This post was first published on July 27, 2020,and was updated on April 30, 2024.

Every borrower is different, and we all have specific needs when buying a home, depending on our own financial situations.

The mortgage market caters to this with mortgage products that come in lots of different shapes and sizes: closed, open, variable-rate, fixed-rate, 3-year, 5-year, 10-year… you get the picture.

One of the most important decisions you’ll need to make when applying for a mortgage is whether you want an open vs. closed mortgage. These mortgage types are designed with different borrowers in mind and can result in significant savings (or costs) if you choose the wrong one. That’s why it’s important to make the right choice! Here’s what you need to know to get started.
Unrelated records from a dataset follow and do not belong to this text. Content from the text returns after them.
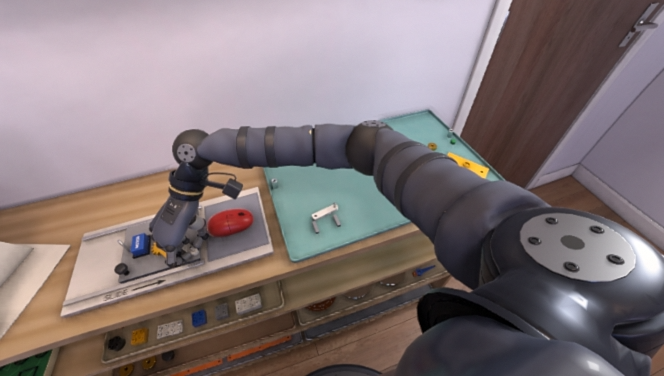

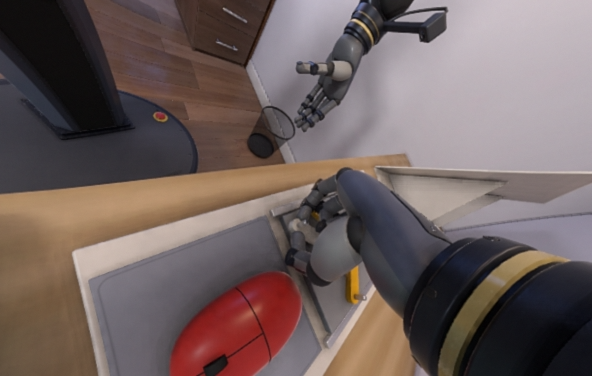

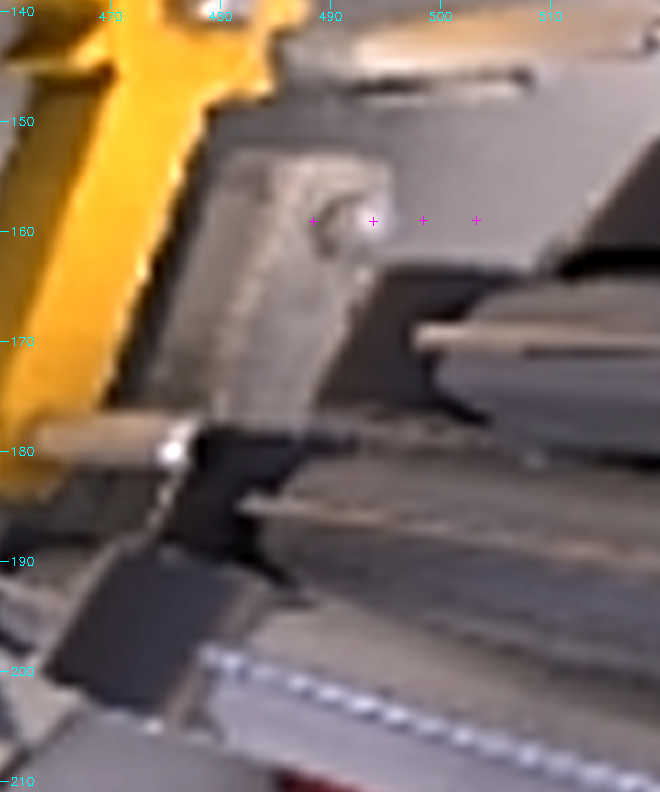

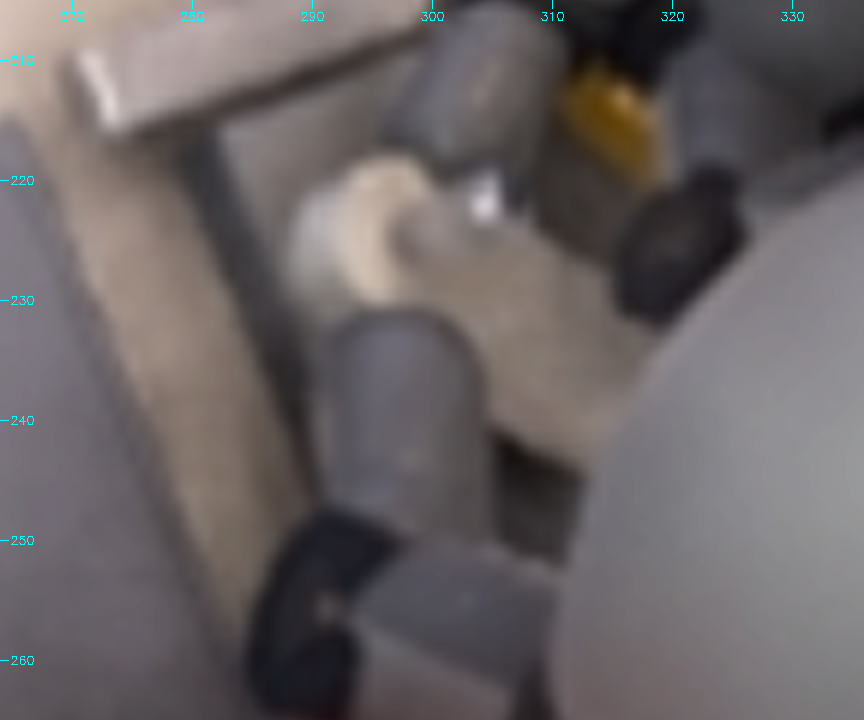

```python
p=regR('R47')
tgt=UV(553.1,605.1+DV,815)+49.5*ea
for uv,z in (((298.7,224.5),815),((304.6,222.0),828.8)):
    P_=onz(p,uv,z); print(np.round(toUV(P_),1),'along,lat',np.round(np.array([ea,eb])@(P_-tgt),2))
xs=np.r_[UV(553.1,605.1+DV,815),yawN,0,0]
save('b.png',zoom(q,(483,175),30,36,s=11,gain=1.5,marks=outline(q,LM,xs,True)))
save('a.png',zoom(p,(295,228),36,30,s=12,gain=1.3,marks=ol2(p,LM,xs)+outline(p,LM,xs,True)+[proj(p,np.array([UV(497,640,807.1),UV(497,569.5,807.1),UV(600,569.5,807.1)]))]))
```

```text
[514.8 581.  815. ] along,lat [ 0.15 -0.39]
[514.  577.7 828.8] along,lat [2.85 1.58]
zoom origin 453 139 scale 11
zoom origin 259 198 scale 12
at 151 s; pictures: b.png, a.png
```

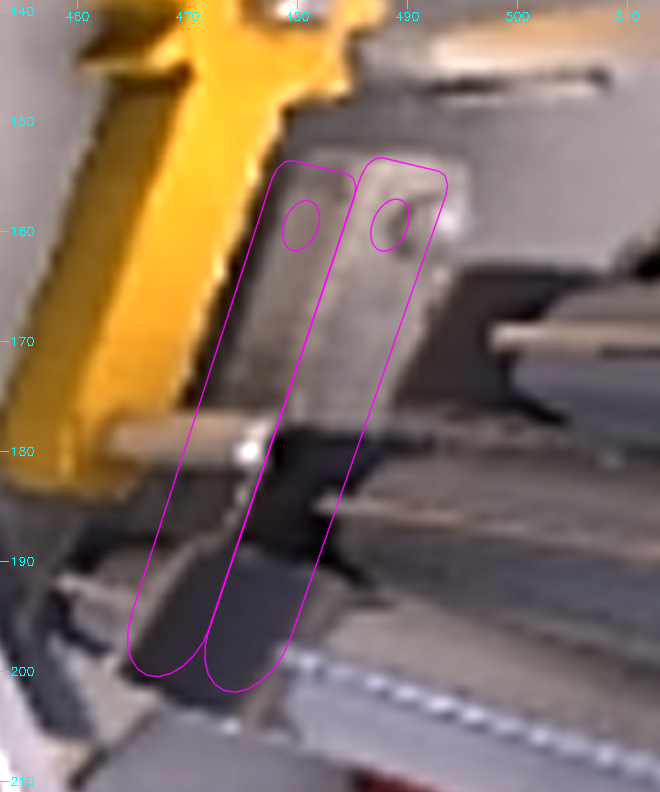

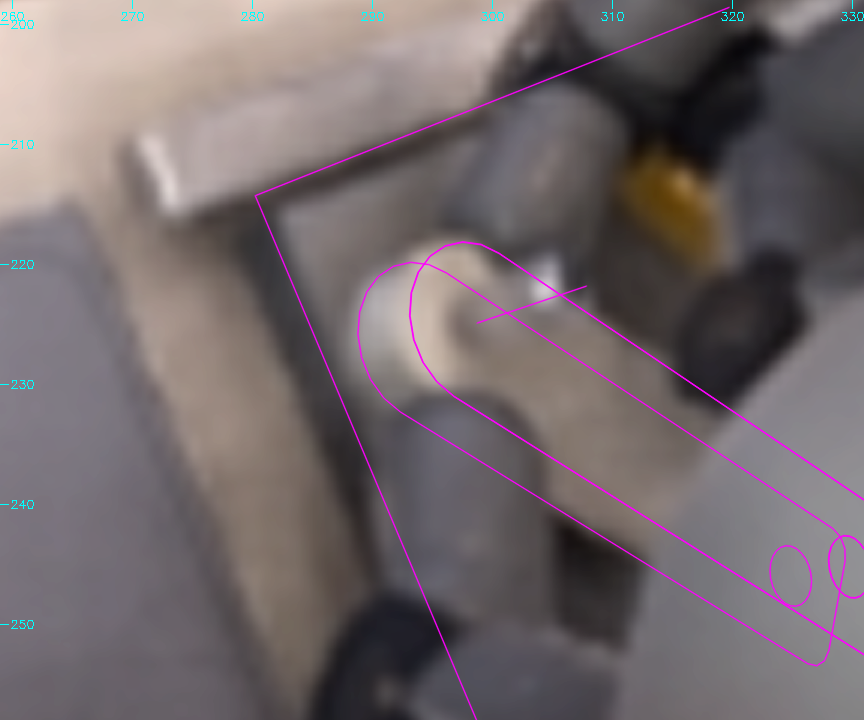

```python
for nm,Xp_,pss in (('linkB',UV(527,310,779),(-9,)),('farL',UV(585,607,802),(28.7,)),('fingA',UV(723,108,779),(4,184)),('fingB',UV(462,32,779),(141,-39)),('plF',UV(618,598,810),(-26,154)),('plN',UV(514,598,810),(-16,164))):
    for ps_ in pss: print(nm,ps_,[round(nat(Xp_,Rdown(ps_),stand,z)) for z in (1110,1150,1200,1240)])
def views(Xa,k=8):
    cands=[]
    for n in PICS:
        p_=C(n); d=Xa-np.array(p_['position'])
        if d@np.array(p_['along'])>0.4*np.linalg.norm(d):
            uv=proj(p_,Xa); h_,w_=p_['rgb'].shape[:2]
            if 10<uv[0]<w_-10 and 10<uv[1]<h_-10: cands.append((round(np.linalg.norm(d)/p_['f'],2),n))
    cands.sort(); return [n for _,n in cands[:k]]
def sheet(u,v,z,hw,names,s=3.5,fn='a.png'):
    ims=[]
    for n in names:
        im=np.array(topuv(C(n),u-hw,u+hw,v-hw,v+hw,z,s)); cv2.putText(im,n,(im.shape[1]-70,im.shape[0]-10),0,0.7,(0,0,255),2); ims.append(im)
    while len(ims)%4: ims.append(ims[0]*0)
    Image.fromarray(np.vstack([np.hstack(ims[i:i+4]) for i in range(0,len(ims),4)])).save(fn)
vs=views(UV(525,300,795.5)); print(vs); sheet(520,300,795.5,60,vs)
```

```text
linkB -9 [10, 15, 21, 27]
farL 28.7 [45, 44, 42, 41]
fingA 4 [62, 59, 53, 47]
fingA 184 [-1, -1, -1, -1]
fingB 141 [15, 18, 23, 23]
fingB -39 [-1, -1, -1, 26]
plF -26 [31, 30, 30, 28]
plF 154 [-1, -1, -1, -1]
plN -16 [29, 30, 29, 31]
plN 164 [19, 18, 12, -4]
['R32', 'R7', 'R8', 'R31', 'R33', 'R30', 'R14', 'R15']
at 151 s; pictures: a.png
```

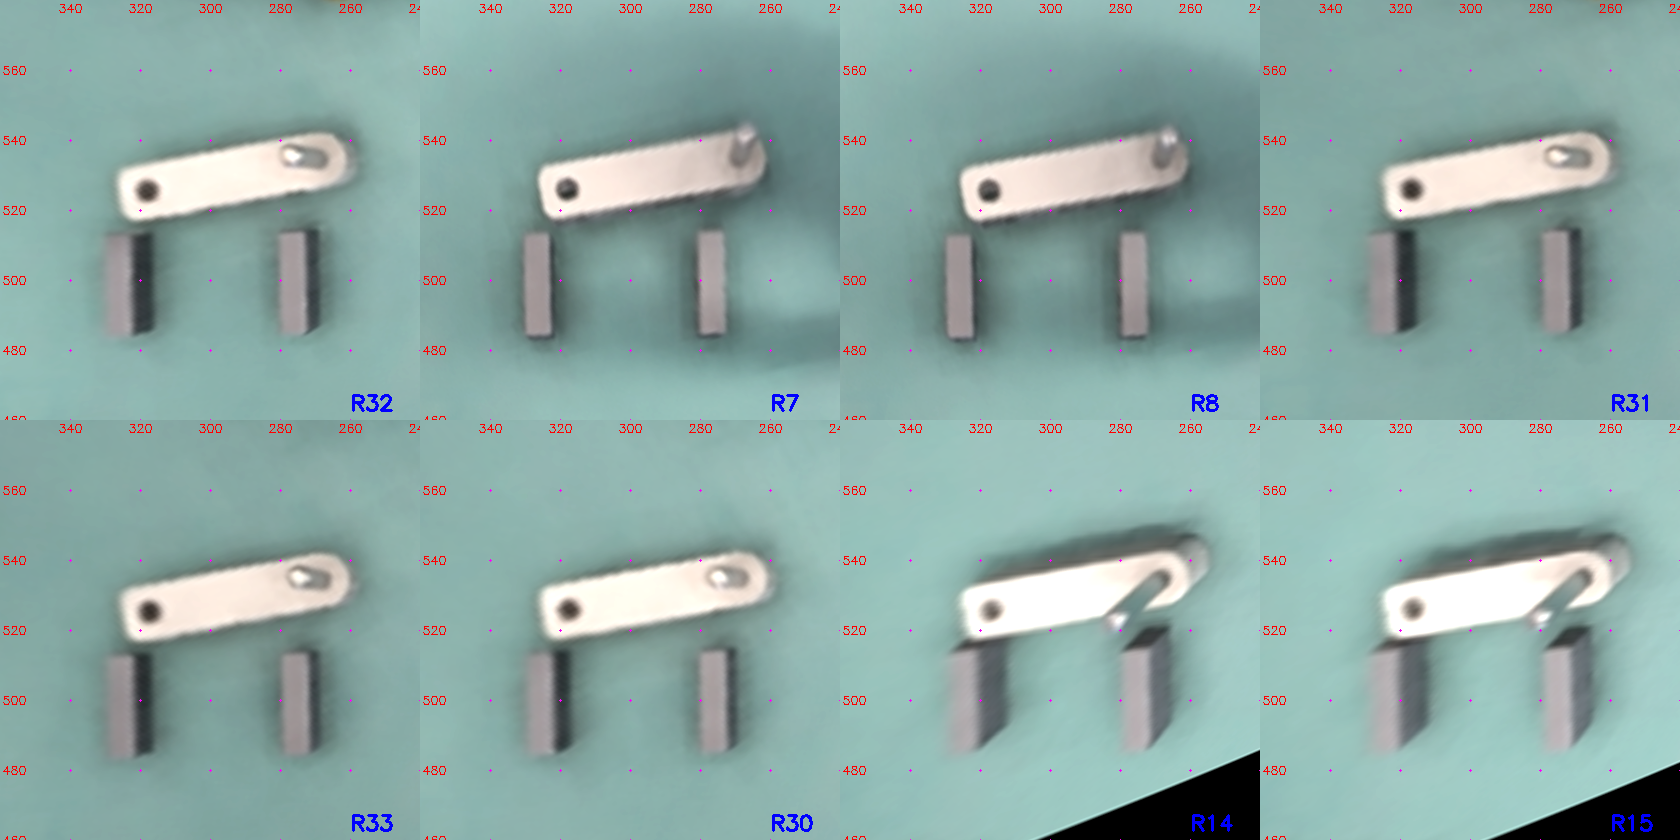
Also read: Is a short-term mortgage rate right for you?

Open vs. closed mortgages

An open mortgage is one with flexible options to increase your mortgage repayments, either by increasing your regular payments or via a lump sum. A closed mortgage, on the other hand, will penalize you for paying off all or part of your mortgage early (with some exceptions; some products allow up to a certain percentage annual lump sum or monthly prepayment to be made, for example). While pre-payment penalties can be significant, closed mortgages also come with much lower interest rates than open mortgages.

Also read: Should I pay off my mortgage with a lump sum, or invest?

In Canada, closed mortgages are more common because they offer lower interest rates, and most people don’t need the extra flexibility of an open mortgage. Open mortgages are generally used when you are expecting to receive additional cash to pay off your mortgage. This might be due to an inheritance, proceeds from the sale of a home, or a significant increase in your income.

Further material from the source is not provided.